As for national level data any gaps in reported data are filled with NAs.
For example, data for France Level 1 regions over time can be accessed using:
```{r}
get_regional_data(country = "france")
```
This data then has the following format:
```{r, echo=FALSE, eval=TRUE, message=FALSE}
start_using_memoise()
knitr::kable(
tail(get_regional_data(country = "france"), n = 5)
)
```
Alternatively, the same data can be accessed using the underlying class as follows (the France object now contains data at each processing step and the methods used at each step),
```{r, eval=FALSE, message=FALSE}
france <- France$new(get = TRUE)
france$return()
```
### Level 1 and Level 2 regions
All countries included in the package (see below,"Coverage") have data for regions at the admin-1 level, the largest administrative unit of the country (e.g. state in the USA). Some countries also have data for smaller areas at the admin-2 level (e.g. county in the USA).
Data for Level 2 units can be returned by using the `level = "2"` argument. The dataset will still show the corresponding Level 1 region.

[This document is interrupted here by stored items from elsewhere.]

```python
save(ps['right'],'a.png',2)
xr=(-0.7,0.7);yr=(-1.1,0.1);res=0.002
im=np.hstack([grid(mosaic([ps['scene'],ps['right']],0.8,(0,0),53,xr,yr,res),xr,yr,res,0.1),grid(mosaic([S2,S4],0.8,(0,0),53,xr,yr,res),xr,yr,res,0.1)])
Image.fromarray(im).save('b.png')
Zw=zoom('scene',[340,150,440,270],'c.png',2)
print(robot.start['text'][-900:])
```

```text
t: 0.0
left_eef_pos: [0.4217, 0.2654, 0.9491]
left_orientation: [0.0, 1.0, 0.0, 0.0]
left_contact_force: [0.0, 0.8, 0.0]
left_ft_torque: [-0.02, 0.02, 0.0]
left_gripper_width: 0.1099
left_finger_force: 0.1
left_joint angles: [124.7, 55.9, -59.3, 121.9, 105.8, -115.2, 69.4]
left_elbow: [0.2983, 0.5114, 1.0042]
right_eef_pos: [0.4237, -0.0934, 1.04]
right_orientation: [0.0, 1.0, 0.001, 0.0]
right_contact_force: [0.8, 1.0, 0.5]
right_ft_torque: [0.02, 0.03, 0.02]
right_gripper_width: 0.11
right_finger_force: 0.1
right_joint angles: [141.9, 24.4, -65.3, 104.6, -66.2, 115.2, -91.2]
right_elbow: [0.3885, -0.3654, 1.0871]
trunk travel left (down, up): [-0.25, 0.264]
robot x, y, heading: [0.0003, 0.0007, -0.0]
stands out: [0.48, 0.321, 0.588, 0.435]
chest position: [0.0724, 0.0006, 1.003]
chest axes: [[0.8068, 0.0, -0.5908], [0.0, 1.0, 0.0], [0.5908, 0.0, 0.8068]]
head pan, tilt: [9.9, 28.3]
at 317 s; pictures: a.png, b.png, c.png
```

An example of a country with Level 2 units is France, where Level 2 units are French departments:
```{r}
get_regional_data(country = "france", level = "2")
```
This data again has the following format:
```{r, echo=FALSE, eval=TRUE, message=FALSE}
knitr::kable(
tail(get_regional_data(country = "france", level = "2"), n = 5)
)
```
### Totals
For totalled data up to the most recent date available, use the `totals` argument.
```{r}
get_regional_data("france", totals = TRUE)
```
This data now has no date variable and reflects the latest total:
```{r, echo=FALSE, eval=TRUE, message=FALSE}
knitr::kable(
tail(get_regional_data(country = "france", totals = TRUE), n = 5)
)
```
## Data glossary
#### Subnational data
The data columns that will be returned by `get_regional_data()` are listed below.
To standardise across countries and regions, the columns returned for each country will _always_ be the same. If the corresponding data was missing from the original source then that data field is filled with NA values (or 0 if accessing totals data).
Note that Date is not included if the `totals` argument is set to TRUE. Level 2 region/level 2 region code are not included if the `level = "1"`.
* `date`: the date that the counts were reported (YYYY-MM-DD).
* `level_1_region`: the level 1 region name. This column will be named differently for different countries (e.g. state, province).
* `level_1_region_code`: a standard code for the level 1 region. The column name reflects the specific administrative code used. Typically data returns the iso_3166_2 standard, although where not available the column will be named differently to reflect its source.
* `level_2_region`: the level 2 region name. This column will be named differently for different countries (e.g. city, county).
* `level_2_region_code`: a standard code for the level 2 region. The column will be named differently for different countries (e.g. `fips` in the USA).
* `cases_new`: new reported cases for that day.
* `cases_total`: total reported cases up to and including that day.
* `deaths_new`: new reported deaths for that day.
* `deaths_total`: total reported deaths up to and including that day.
* `recovered_new`: new reported recoveries for that day.
* `recovered_total`: total reported recoveries up to and including that day.
* `hosp_new`: new reported hospitalisations for that day.
* `hosp_total`: total reported hospitalisations up to and including that day (note this is cumulative total of new reported, _not_ total currently in hospital).
* `tested_new`: tests for that day.
* `tested_total`: total tests completed up to and including that day.
#### National data
In addition to the above, the following columns are included when using `get_national_data()`.
* `un_region`: country geographical region defined by the United Nations.
* `who_region`: only included when `source = "WHO"`. Country geographical region defined by WHO.
* `population_2019`: only included when `source = "ECDC"`. Total country population estimate in 2019.